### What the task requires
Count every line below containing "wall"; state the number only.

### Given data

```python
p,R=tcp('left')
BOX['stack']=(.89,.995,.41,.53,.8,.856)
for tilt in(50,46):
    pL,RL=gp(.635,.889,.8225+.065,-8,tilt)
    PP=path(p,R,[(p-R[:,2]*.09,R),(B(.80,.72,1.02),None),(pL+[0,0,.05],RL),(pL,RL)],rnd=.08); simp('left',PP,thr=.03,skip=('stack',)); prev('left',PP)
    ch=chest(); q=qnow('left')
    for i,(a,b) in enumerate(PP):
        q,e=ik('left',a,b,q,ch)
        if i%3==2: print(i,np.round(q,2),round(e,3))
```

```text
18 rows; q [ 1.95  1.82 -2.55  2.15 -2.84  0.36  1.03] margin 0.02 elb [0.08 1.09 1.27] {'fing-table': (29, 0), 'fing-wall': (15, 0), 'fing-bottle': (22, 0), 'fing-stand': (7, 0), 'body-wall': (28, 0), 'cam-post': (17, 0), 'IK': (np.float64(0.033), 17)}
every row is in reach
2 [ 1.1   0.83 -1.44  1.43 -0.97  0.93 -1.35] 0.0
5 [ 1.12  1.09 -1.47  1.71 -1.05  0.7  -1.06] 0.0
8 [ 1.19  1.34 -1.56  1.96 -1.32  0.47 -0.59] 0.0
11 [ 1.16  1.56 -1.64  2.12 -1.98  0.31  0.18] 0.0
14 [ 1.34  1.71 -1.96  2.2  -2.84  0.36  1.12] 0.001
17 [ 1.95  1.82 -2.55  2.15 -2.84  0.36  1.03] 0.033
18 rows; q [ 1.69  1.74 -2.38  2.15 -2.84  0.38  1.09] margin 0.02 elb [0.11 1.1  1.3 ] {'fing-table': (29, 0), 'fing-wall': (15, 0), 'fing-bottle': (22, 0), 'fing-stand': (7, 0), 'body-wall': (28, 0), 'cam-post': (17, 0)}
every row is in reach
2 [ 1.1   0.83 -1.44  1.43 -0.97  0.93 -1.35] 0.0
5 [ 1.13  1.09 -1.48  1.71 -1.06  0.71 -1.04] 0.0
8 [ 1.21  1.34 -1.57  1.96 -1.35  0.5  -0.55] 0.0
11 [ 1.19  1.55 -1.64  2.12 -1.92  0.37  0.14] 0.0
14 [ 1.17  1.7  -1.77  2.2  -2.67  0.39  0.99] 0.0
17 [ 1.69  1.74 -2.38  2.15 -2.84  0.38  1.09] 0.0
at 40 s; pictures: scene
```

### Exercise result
2